I've added comments below. I have added ===== signs
between topics to help readability (I hope)


>-----Original Message-----
>From: Yair Darshan [mailto:YairD@xxxxxxxxxxxxxx]
>Sent: Wednesday, May 30, 2001 8:44 PM
>To: 'Rick Brooks'; stds-802-3-pwrviamdi@xxxxxxxx
>Subject: RE: insuring the stability of power delivery
>Rick and all,
>See my comments below.
>> -----Original Message-----
>> From:	Rick Brooks [SMTP:ribrooks@xxxxxxxxxxxxxxxxxx]
>> Sent:	ה, מאי 31, 2001 1:02 AM
>> To:	stds-802-3-pwrviamdi@xxxxxxxx
>> Subject:	insuring the stability of power delivery
>> Hi, 
>> I just wanted to voice one concern that I have regarding 
>power ramp up,
>> and continuous power modes. 
>> I was reminded of this issue when I was simulating the 
>current limits in
>> the PSE and PD and watching 
>> oscillations on the cable during startup. Yair's Pspice 
>circuit does not
>> have these problems 
>> due to the fact that there are Op-amps in the current limit 
>feedback loops
>> (i.e. band limited). 
>	[Yair Darshan]  Correct, in a typical design, the bandwidth is
>limited, thus preventing oscillation. 
>	                        If you are using behavioral 
>models that are
>not limited in bandwidth, you should expect oscillations.
>					In my model  I have used real
>circuit model which is bandwidth limited, therefore, no oscillations

[Brian Lynch] I think there is more to it than that. True the 
behavioral models may have higher bandwidth than "actual models" 
(which in Yair's case are actually characterized behavioral models, 
not actual circuit models), but that does not guarantee a circuit 
will be free of oscillation. Depending on the gain and phase of the 
circuit, it may be just of lower frequency.

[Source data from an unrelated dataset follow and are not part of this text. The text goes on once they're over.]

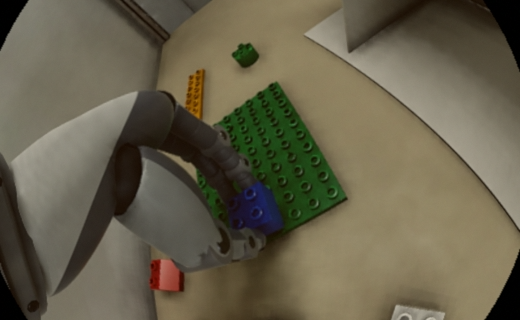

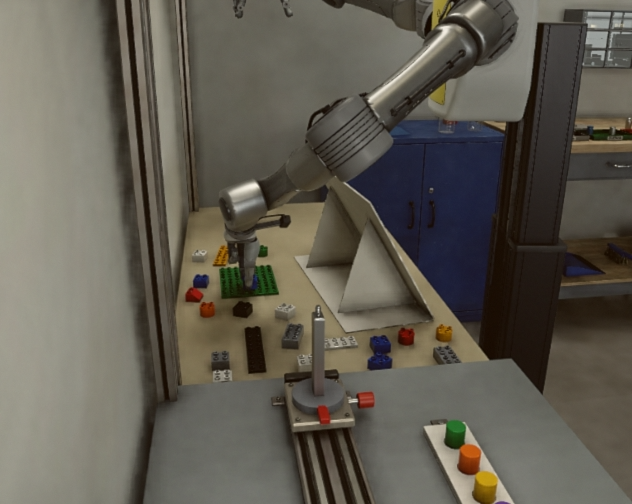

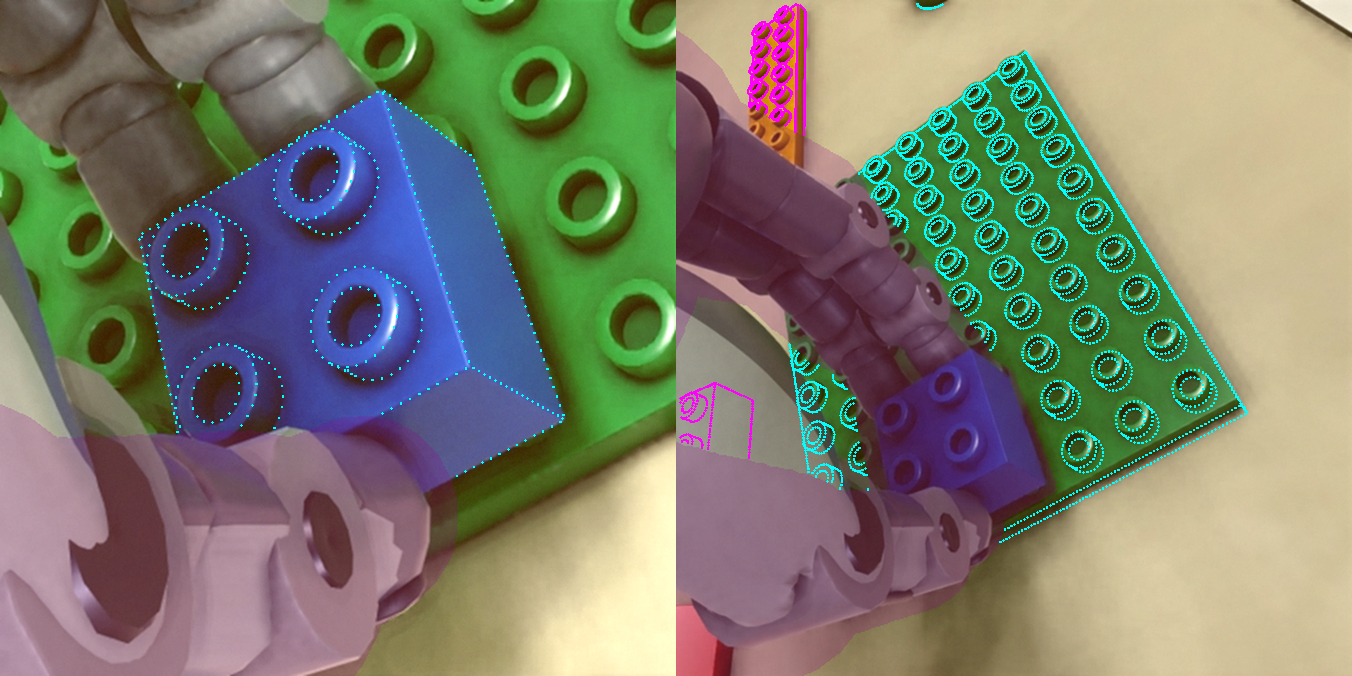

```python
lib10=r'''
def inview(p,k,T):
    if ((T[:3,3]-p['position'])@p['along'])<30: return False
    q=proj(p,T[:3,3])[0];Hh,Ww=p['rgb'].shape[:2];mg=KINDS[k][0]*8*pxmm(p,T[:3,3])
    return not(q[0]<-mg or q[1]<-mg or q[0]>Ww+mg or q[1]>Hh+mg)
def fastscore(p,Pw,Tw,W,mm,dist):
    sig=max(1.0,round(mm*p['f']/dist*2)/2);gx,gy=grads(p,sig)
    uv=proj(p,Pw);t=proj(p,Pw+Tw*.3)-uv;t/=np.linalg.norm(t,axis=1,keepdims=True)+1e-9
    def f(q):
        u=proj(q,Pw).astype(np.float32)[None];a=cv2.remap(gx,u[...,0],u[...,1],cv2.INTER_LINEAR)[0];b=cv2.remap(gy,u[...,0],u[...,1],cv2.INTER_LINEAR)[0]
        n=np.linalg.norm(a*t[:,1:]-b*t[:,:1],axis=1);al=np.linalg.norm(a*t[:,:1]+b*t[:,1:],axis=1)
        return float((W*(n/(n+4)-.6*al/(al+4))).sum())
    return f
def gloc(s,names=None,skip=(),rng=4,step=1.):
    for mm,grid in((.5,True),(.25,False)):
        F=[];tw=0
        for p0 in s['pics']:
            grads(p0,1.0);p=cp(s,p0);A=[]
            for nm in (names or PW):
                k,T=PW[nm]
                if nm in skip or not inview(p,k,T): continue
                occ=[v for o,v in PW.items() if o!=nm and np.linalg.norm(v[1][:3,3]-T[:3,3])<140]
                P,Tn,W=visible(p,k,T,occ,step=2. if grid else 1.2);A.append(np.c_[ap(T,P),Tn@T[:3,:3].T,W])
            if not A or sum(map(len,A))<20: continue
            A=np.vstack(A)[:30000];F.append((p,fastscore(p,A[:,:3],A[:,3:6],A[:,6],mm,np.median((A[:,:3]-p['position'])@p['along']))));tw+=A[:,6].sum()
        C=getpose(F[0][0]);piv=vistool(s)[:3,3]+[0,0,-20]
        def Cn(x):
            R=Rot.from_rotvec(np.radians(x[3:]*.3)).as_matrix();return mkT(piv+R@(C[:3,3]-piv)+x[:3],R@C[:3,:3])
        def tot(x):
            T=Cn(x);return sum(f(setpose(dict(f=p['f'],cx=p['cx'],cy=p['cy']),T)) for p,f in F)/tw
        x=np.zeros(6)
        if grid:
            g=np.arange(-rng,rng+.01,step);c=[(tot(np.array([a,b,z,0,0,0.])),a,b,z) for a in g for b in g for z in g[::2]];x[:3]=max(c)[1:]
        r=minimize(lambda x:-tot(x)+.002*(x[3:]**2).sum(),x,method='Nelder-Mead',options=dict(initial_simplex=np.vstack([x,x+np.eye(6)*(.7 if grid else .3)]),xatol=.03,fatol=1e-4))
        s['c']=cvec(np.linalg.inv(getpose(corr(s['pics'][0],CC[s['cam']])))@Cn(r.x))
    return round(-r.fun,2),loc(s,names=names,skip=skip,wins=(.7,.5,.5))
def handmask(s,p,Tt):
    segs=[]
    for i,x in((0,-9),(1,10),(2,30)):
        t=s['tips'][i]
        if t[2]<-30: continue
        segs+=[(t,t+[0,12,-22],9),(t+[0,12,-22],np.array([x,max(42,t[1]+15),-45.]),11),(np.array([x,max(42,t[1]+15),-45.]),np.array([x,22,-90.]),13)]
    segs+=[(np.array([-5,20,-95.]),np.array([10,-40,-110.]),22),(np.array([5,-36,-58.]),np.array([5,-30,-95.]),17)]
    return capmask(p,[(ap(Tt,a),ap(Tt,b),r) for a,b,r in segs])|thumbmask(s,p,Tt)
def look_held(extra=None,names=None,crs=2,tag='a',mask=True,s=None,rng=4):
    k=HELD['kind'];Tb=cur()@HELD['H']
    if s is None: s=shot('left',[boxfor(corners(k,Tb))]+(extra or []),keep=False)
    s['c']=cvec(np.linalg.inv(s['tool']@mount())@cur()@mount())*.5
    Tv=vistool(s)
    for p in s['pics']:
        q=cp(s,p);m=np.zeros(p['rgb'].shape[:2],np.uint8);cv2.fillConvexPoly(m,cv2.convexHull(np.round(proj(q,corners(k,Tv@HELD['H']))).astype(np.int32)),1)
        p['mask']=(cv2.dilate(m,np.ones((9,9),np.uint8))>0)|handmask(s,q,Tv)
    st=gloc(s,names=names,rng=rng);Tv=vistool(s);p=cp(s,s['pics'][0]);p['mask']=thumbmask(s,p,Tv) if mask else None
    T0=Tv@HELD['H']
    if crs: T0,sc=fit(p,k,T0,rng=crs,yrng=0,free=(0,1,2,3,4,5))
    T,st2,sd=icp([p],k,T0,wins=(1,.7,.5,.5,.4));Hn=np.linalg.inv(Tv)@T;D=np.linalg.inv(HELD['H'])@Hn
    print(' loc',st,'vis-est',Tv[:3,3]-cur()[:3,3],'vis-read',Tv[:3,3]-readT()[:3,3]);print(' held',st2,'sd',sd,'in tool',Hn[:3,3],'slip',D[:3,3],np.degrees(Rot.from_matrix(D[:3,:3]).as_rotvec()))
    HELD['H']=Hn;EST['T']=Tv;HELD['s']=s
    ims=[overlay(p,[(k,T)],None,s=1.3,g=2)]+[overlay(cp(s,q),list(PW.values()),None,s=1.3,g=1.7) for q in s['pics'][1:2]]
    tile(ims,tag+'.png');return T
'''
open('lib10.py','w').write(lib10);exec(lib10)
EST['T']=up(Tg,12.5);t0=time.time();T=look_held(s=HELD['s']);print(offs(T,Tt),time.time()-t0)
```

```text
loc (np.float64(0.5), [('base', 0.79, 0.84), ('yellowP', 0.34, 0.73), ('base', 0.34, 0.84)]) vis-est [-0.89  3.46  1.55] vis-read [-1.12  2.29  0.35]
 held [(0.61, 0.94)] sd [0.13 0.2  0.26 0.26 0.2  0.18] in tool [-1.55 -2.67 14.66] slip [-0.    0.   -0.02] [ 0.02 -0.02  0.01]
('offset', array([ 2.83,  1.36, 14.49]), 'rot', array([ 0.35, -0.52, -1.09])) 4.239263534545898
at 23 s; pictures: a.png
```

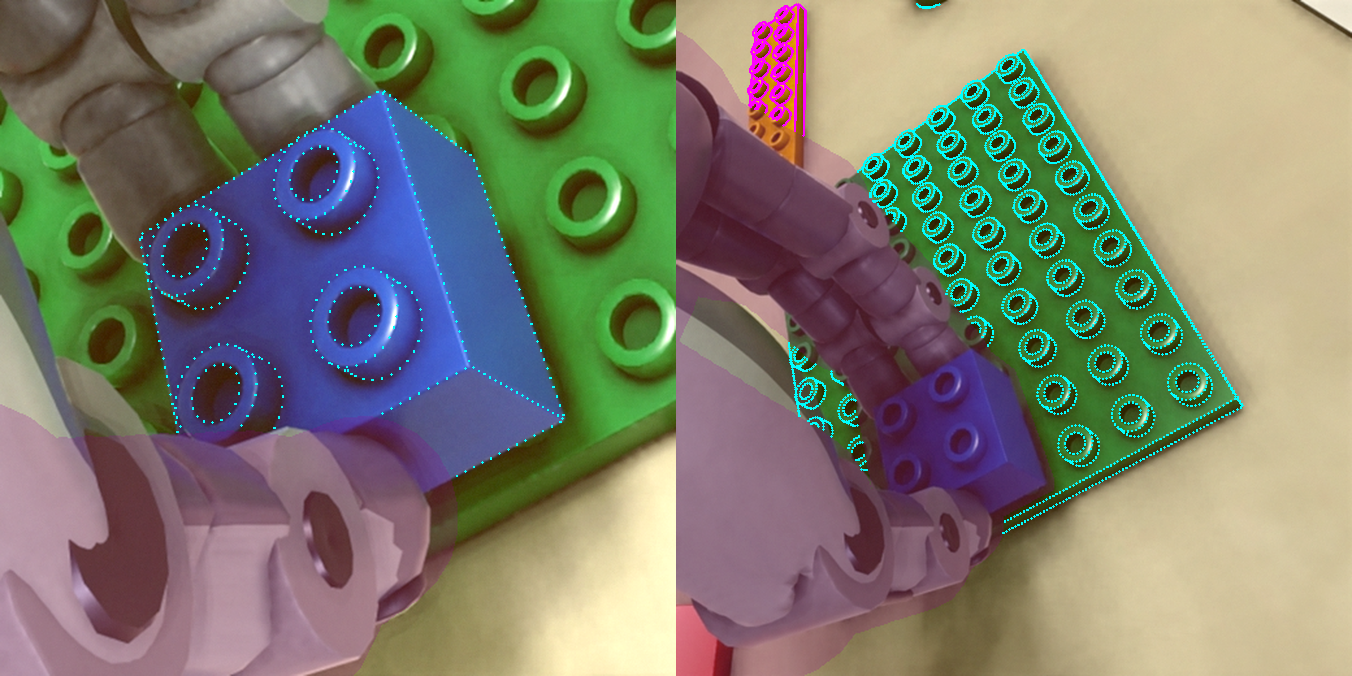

>> It seems to me that we do not yet have a defined and 
>specified behavior
>> that will insure that the DTE power will be 
>> delivered in a stable way. 
>> How do we guarantee that a PD from vendor "A" will not oscillate when
>> connected to a PSE from vendor "B"? 
>> The PD as an electrical load needs to be dominated by a capacitive
>> reactance. 
>> I think that we all agree, but this has not yet been specified. 
>	[Yair Darshan]  I agree that we need to specify "something" to
>insure inter-operate, however it is not an easy task since a lot more
>involved here.
>	                        The PD is not just a capacitive 
>load, it is
>also a load with negative resistance which is frequency 
>depended and has
>poles and zeros at its 
>	                        reflected input impedance.
>					Your point is equivalent to the
>following question: How a manufacture of standard switching 
>power supply
>ensure that his power supply will be stable when it is 
>delivering power to a
>load that is also a dc/dc switching converter. There are no 
>standards for
>this issue since the number of application and scenarios are 
>un limited.
>However, there are some "golden" rules that help to minimize 
>those problems.
>	1. Keeping low ratio of L/C . L is the line inductance. C is the
>input capacitor of the load (PD power supply input.) It means 
>large capacitance at PD power supply input.
>	2. The total impedance's of the source output and the load input
>should be positive (hard to define but possible)
>	3. Add some series loss to the cable (resistor).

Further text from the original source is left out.